Class, I'm impressed.
Insert
Notice in the movie that one of the sites being monitored is fudgie.org, which is what is linked to here. This looks like a ploy to visualize the slashdot effect. :) Wonder what that must look like. Might tax the renderer pretty hard. I guess that is one way to get load testing done!
-molo
Using your sig line to advertise for friends is lame.
didn't someone once do a version of doom that displayed network activity?
I recall seeing screenshots, but that was years ago.
You gotta add an 'Asteroids' ship on the screen that lets you shoot down connections!
"Oh, look! Bob just logged on... let's get 'em!"
...
"IT support. How can I help you?"
"Hi, this is Bob..."
--
X's and O's for all my foes.
Man this is cool. Very cool.
Ken Lai
Luckily, I saw the movie before the meltdown of the server. It always pays to be on time. ;)
...' scrolling top to bottom; like the cast of a movie.
For those unlucky and late, actually, you missed a competition of peeing coloured snowflakes from the right versus doing the same from the left.
Only, the sources on the left are much better at aiming.
Plus, you have some 'Login
Heads up, Fudgie, it is truely the most amazing display of log files ever creeping across my eyes.
Keep the good work up, and please post again when you have something actually useful for the sysadmin.
I declare you 'King of Log Candy' !
All I see now is blonde, brunette, redhead.
WARNING: Smartphones have side effects--most of them undocumented.
I'd enjoy a postfix version
Serious prostrate problems at Fundie.org, it appears... I'm looking forward to plugging this in to sysstat for some over-utilized servers I manage....
-- @rjamestaylor on Ello
Comment removed based on user account deletion
Hey, this is not the correct way to apply the GNU GPL licence. I don't know whether you had very little time available or just don't care, but the correct way is to explain exactly what licence (full title) the program is under and enable the user to find the licence (provide a copy of it and explain that the author of the licence is FSF, giving their address). We nerds of course understand completely what you mean, but other people may have no idea what you are talking about. To learn how to apply GPL on your program read this.

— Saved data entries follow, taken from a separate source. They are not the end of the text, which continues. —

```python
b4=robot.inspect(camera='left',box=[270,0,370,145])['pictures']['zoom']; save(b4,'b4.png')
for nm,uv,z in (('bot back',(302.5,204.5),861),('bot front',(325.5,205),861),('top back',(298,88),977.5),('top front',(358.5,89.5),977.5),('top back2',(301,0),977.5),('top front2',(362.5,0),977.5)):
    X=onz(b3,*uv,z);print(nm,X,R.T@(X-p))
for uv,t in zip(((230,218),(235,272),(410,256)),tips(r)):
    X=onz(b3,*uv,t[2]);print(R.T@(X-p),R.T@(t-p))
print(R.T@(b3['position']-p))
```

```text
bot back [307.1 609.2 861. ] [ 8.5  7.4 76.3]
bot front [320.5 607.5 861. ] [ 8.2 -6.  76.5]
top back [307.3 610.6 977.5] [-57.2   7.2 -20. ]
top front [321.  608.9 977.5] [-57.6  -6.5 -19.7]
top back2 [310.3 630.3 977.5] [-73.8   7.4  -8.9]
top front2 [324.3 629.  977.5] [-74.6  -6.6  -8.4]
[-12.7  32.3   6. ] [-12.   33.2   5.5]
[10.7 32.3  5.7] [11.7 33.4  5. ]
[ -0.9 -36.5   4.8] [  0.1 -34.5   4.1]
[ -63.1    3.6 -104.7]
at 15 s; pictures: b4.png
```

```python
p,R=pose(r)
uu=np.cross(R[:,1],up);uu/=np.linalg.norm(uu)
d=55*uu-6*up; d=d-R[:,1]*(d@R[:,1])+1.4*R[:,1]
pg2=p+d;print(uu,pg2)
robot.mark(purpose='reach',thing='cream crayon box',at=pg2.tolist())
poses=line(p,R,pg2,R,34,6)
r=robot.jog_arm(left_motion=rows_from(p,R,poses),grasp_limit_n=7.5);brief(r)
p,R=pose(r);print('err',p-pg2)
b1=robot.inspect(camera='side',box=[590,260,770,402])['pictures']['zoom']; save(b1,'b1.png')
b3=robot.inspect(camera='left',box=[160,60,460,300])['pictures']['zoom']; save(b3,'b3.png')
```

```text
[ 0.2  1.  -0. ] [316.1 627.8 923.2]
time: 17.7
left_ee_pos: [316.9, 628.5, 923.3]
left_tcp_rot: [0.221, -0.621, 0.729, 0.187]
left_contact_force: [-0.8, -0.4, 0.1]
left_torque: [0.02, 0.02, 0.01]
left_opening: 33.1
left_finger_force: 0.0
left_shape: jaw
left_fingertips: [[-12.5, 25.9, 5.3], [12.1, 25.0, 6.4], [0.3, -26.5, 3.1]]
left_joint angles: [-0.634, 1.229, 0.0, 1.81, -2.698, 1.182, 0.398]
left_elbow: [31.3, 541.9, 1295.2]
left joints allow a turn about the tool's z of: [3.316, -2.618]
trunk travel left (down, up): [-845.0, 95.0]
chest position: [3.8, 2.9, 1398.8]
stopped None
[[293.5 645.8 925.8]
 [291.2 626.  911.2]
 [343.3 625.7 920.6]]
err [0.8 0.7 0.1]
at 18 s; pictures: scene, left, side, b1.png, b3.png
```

Good work, by the way. Was there any reason you preferred GPLv2 and not GPLv3? Also from the wording of your licence I think that you intended this to be available only under v2 and not v3 (you say "Licensed under the GPLv2" without a "or any later version" clause).
I loved this line:
"Certain processes are vital to the computer's operation and should not be killed. For example, after I took the screenshot of myself being attacked by csh, csh was shot by friendly fire from behind, possibly by tcsh or xv, and my session was abruptly terminated."
I believe this sort of tool is useful for realtime monitoring of net resources utilization. It can assist you giving graphic clues when something goes out of the usual parameters, like DDoS, slashdotments (sp?), router failure, etc. Depending on information being monitored and how it is displayed, it could also be used for long-term decision like buying more hardware or switching software because the current setup is not handling the load.
One nice, but more local example is the "duck" activity monitor (a windowmaker classic): a duck floats by a mass of water. If the water gets to high, it means the memory usage is high; if it has too much bubbles, processor is being hit. No percentages nor text, just a simple graphic.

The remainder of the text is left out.